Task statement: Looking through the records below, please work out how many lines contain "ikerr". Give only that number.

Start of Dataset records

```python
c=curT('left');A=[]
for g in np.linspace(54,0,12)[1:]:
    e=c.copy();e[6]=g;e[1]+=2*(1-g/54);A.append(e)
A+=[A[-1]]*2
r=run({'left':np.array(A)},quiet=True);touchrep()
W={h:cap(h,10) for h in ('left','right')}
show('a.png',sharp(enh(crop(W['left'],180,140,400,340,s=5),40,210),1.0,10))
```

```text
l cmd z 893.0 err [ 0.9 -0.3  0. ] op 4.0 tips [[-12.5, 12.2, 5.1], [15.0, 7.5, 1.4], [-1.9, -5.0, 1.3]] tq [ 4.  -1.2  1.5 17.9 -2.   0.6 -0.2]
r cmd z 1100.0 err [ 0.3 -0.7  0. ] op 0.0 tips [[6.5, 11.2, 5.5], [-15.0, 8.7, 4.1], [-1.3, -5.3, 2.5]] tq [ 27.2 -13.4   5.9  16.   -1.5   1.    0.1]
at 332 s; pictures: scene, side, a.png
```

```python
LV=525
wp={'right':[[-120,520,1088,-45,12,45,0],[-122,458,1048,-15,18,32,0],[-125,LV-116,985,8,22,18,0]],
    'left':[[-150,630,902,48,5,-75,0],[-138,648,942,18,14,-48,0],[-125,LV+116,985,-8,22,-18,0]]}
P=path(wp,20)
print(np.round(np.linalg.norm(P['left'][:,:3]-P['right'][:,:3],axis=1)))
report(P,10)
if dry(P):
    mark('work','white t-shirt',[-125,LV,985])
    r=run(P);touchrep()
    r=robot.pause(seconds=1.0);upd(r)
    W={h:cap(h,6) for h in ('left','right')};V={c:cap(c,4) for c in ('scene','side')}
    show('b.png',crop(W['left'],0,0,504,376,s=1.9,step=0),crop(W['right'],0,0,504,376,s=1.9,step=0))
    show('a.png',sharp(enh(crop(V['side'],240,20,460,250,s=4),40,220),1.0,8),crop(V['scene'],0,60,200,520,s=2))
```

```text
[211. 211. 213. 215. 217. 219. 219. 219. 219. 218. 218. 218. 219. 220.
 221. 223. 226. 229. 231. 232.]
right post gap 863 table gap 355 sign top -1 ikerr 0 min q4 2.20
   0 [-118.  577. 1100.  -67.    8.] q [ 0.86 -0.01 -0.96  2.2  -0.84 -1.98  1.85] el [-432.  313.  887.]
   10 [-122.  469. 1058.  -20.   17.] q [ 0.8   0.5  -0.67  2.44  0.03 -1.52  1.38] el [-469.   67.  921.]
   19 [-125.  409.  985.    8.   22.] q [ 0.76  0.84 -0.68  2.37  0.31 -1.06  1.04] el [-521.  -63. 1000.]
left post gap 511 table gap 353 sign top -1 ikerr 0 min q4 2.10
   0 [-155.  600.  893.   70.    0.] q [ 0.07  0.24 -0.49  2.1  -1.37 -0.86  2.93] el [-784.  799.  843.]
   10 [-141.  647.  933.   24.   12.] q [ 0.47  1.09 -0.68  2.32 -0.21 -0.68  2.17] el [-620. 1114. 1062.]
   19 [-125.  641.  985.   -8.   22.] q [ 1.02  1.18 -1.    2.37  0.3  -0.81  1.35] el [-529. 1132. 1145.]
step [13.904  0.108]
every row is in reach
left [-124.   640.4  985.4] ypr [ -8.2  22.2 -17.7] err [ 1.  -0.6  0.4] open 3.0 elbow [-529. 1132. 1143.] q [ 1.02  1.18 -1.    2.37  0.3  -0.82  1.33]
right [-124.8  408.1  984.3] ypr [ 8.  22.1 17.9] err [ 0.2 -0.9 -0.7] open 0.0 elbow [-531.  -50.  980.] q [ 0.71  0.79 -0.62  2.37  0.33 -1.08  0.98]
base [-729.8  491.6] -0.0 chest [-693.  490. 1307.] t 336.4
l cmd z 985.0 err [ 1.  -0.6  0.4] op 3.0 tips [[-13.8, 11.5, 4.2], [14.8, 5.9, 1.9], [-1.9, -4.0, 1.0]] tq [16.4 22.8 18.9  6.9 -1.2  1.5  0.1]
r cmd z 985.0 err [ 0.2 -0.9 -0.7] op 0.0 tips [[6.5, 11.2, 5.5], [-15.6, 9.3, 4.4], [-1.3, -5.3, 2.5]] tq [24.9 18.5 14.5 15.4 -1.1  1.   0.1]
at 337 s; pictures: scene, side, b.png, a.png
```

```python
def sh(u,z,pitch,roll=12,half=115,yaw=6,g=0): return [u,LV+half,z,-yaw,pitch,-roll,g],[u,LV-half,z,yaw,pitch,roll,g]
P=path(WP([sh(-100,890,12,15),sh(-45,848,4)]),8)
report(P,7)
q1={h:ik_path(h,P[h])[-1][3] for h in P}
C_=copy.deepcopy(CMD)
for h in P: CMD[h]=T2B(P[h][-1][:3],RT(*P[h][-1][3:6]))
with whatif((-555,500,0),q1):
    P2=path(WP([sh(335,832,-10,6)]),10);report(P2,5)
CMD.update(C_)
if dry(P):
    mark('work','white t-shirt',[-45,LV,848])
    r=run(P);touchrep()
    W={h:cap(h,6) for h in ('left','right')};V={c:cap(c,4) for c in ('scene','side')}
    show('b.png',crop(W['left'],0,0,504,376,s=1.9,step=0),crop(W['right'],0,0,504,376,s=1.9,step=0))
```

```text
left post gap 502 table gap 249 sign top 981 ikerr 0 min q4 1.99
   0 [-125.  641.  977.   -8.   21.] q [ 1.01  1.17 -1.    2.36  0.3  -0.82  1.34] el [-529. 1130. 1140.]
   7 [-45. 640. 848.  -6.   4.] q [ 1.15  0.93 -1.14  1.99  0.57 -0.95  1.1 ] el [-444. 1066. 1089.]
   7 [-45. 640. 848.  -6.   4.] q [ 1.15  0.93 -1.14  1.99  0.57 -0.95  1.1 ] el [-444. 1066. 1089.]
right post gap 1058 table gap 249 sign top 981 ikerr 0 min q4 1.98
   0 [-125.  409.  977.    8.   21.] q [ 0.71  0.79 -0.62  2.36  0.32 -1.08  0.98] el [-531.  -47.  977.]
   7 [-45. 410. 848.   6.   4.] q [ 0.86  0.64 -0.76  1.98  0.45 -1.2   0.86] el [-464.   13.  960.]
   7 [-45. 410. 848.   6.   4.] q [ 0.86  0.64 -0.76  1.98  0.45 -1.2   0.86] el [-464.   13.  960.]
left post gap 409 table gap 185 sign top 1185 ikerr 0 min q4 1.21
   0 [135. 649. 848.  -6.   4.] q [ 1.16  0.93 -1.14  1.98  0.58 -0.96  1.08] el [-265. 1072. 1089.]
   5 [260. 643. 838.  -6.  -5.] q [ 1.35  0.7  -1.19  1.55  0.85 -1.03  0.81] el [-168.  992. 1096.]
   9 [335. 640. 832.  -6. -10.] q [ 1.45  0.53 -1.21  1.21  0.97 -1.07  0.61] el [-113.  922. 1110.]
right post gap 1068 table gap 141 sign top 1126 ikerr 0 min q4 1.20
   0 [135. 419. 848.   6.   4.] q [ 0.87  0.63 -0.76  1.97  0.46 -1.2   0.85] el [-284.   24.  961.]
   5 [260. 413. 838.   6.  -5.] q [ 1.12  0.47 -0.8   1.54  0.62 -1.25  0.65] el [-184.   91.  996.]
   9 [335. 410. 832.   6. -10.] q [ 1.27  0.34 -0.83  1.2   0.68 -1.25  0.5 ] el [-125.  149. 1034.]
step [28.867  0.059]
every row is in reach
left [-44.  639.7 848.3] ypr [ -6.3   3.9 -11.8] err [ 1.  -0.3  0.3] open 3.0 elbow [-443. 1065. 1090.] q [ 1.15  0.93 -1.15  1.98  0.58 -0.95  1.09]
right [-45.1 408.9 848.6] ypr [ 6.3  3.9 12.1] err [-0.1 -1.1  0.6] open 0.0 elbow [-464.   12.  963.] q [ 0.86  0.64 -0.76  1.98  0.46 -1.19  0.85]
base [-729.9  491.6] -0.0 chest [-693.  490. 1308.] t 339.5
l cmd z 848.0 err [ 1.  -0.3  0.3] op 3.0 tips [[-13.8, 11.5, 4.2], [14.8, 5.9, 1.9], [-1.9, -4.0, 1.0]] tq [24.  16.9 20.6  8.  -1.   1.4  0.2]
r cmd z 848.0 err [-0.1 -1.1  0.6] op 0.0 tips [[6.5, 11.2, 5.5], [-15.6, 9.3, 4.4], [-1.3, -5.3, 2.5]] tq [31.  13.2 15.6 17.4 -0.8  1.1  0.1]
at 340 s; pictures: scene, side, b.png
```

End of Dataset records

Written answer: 6